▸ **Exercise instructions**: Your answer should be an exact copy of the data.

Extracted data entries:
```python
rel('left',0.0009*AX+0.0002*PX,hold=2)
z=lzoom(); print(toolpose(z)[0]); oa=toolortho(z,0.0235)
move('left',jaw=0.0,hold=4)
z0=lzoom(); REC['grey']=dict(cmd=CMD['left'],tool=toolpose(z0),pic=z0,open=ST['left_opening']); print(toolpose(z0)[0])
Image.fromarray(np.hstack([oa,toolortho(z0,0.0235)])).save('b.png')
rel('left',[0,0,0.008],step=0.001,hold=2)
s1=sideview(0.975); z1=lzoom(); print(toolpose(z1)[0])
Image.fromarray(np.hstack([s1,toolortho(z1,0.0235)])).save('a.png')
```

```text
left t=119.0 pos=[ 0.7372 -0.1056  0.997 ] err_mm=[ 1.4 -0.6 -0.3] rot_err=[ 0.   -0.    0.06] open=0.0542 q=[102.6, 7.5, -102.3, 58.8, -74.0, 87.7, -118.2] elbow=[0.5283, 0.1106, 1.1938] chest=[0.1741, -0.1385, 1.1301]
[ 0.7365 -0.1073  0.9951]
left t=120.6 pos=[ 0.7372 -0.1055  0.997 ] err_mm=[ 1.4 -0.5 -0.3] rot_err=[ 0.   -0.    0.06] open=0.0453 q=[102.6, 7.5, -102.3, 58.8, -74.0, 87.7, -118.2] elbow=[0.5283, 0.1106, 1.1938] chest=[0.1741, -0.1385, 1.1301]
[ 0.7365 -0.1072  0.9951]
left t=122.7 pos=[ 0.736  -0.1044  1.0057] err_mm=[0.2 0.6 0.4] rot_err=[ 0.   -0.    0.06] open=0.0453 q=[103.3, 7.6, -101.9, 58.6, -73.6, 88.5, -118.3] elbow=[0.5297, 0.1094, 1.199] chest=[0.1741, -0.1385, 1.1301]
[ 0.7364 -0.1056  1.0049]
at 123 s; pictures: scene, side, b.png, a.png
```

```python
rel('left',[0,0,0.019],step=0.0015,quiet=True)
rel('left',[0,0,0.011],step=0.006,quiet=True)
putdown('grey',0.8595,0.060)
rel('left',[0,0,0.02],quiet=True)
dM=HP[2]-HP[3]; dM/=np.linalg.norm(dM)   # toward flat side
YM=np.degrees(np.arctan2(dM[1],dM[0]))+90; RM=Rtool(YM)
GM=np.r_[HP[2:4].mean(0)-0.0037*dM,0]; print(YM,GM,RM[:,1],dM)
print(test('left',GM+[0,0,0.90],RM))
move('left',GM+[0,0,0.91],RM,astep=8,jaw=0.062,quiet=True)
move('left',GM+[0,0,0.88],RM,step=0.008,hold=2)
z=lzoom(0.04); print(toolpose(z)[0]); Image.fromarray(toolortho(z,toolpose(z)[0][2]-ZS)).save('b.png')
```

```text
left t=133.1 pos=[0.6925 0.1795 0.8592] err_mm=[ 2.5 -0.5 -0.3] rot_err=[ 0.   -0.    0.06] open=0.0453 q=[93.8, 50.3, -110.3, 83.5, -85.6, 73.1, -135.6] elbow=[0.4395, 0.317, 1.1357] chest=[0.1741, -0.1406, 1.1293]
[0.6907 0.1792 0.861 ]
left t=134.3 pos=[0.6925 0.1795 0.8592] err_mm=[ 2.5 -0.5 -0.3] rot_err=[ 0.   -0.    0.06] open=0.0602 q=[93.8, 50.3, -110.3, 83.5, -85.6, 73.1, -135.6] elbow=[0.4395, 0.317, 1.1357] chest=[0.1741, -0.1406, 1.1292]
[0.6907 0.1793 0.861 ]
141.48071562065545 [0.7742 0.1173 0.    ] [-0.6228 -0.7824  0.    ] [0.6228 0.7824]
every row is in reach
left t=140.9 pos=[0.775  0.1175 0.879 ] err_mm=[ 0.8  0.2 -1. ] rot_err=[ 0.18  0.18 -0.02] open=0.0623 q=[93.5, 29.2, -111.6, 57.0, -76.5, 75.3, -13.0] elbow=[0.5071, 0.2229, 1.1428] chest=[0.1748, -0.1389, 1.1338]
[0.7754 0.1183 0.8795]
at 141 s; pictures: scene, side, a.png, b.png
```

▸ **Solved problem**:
```python
rel('left',0.0009*AX+0.0002*PX,hold=2)
z=lzoom(); print(toolpose(z)[0]); oa=toolortho(z,0.0235)
move('left',jaw=0.0,hold=4)
z0=lzoom(); REC['grey']=dict(cmd=CMD['left'],tool=toolpose(z0),pic=z0,open=ST['left_opening']); print(toolpose(z0)[0])
Image.fromarray(np.hstack([oa,toolortho(z0,0.0235)])).save('b.png')
rel('left',[0,0,0.008],step=0.001,hold=2)
s1=sideview(0.975); z1=lzoom(); print(toolpose(z1)[0])
Image.fromarray(np.hstack([s1,toolortho(z1,0.0235)])).save('a.png')
```

```text
left t=119.0 pos=[ 0.7372 -0.1056  0.997 ] err_mm=[ 1.4 -0.6 -0.3] rot_err=[ 0.   -0.    0.06] open=0.0542 q=[102.6, 7.5, -102.3, 58.8, -74.0, 87.7, -118.2] elbow=[0.5283, 0.1106, 1.1938] chest=[0.1741, -0.1385, 1.1301]
[ 0.7365 -0.1073  0.9951]
left t=120.6 pos=[ 0.7372 -0.1055  0.997 ] err_mm=[ 1.4 -0.5 -0.3] rot_err=[ 0.   -0.    0.06] open=0.0453 q=[102.6, 7.5, -102.3, 58.8, -74.0, 87.7, -118.2] elbow=[0.5283, 0.1106, 1.1938] chest=[0.1741, -0.1385, 1.1301]
[ 0.7365 -0.1072  0.9951]
left t=122.7 pos=[ 0.736  -0.1044  1.0057] err_mm=[0.2 0.6 0.4] rot_err=[ 0.   -0.    0.06] open=0.0453 q=[103.3, 7.6, -101.9, 58.6, -73.6, 88.5, -118.3] elbow=[0.5297, 0.1094, 1.199] chest=[0.1741, -0.1385, 1.1301]
[ 0.7364 -0.1056  1.0049]
at 123 s; pictures: scene, side, b.png, a.png
```

```python
rel('left',[0,0,0.019],step=0.0015,quiet=True)
rel('left',[0,0,0.011],step=0.006,quiet=True)
putdown('grey',0.8595,0.060)
rel('left',[0,0,0.02],quiet=True)
dM=HP[2]-HP[3]; dM/=np.linalg.norm(dM)   # toward flat side
YM=np.degrees(np.arctan2(dM[1],dM[0]))+90; RM=Rtool(YM)
GM=np.r_[HP[2:4].mean(0)-0.0037*dM,0]; print(YM,GM,RM[:,1],dM)
print(test('left',GM+[0,0,0.90],RM))
move('left',GM+[0,0,0.91],RM,astep=8,jaw=0.062,quiet=True)
move('left',GM+[0,0,0.88],RM,step=0.008,hold=2)
z=lzoom(0.04); print(toolpose(z)[0]); Image.fromarray(toolortho(z,toolpose(z)[0][2]-ZS)).save('b.png')
```

```text
left t=133.1 pos=[0.6925 0.1795 0.8592] err_mm=[ 2.5 -0.5 -0.3] rot_err=[ 0.   -0.    0.06] open=0.0453 q=[93.8, 50.3, -110.3, 83.5, -85.6, 73.1, -135.6] elbow=[0.4395, 0.317, 1.1357] chest=[0.1741, -0.1406, 1.1293]
[0.6907 0.1792 0.861 ]
left t=134.3 pos=[0.6925 0.1795 0.8592] err_mm=[ 2.5 -0.5 -0.3] rot_err=[ 0.   -0.    0.06] open=0.0602 q=[93.8, 50.3, -110.3, 83.5, -85.6, 73.1, -135.6] elbow=[0.4395, 0.317, 1.1357] chest=[0.1741, -0.1406, 1.1292]
[0.6907 0.1793 0.861 ]
141.48071562065545 [0.7742 0.1173 0.    ] [-0.6228 -0.7824  0.    ] [0.6228 0.7824]
every row is in reach
left t=140.9 pos=[0.775  0.1175 0.879 ] err_mm=[ 0.8  0.2 -1. ] rot_err=[ 0.18  0.18 -0.02] open=0.0623 q=[93.5, 29.2, -111.6, 57.0, -76.5, 75.3, -13.0] elbow=[0.5071, 0.2229, 1.1428] chest=[0.1748, -0.1389, 1.1338]
[0.7754 0.1183 0.8795]
at 141 s; pictures: scene, side, a.png, b.png
```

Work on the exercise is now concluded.